Natural and vintage lighting
In lighting Challengers using standard ARRI HMIs and Tungsten fixtures, in combination with Creamsource Vortex8 fixtures and DMG line LEDs, the filmmaking team took advantage of available daylight to light scenes, augmenting it where necessary by bouncing soft light into the sets. “I want it to be real,” Mukdeeprom explains. “I don’t want to feel that we use LEDs everywhere. I want to feel the reality of a light bulb or source that is from that era.”
Guadagnino always presents his cinematographers with unique challenges. On Call Me by Your Name, he instructed Mukdeeprom to use only one 35mm lens to sustain the film’s intimate naturalism, and Suspiria involved a great deal of focal lengths and frame rates, also toggling between zooms and push-ins to achieve distinct dramatic effects that suited his bleak, baroque reimagining of Dario Argento’s giallo.
Ball’s eye view
As Challengers escalates, the audience learns enough about its characters to understand all that’s in play during a climactic match.

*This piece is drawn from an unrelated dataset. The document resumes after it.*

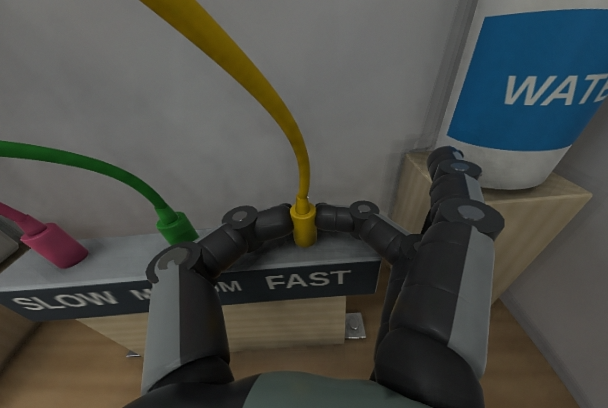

Guadagnino unleashes one impossible shot after another in this finale: first-person-perspective shots of the ball speeding from racquet to racquet, a faux-double split-diopter composite shot of all three players, a moment where the players are filmed from below the court, moving across its surface like figures in an Italian Renaissance fresco.
Mukdeeprom first set out to capture a shot from the tennis ball’s point of view, spinning as it’s propelled across the court, without visual effects, but none of the preproduction tests—including one in which the dolly crew sprinted as fast as possible to simulate the ball in motion—conveyed the elevated naturalism that he and Guadagnino were after. For the under-court shot, however, Mukdeeprom devises a transparent platform for the actors to stand on, placing the camera beneath it and positioning a horizon line to help orient viewers.
Late in the game, Challengers is dominated by stylised close-ups, including a long full-court zoom onto Zendaya’s face in the stands, staring impassively forward as spectators around her swivel left and right to follow the gameplay (a direct homage to Alfred Hitchcock’s Strangers on a Train), as well as a shallow-focus shot of Mike Faist towering over the camera, sweat drops landing on the lens.
To capture the actors at 2,000 frames a second for these standout shots, used to thrilling effect to convey the complexity of competitive tensions within and between the three leads during a three-set tennis match Guadagnino flew in a vintage film camera from Italy, to shoot in slow-motion. Mukdeeprom shot 1,000-foot rolls.
“To use a film camera for this was about the beauty of it, rather than necessity,” Mukdeeprom says. “Of course, we can — and it is a lot easier to — use high-speed digital, and I can assure that it is going to work very well, also. But Luca kept this idea.”
Mukdeeprom concedes it was “quite complicated for him” in the beginning, “but frankly” Guadagnino dictated his decisions. “I trust him to know what we are going to do,” he adds. “We’ve worked together for quite some time, so I know I can trust him, like you trust a friend or your family.”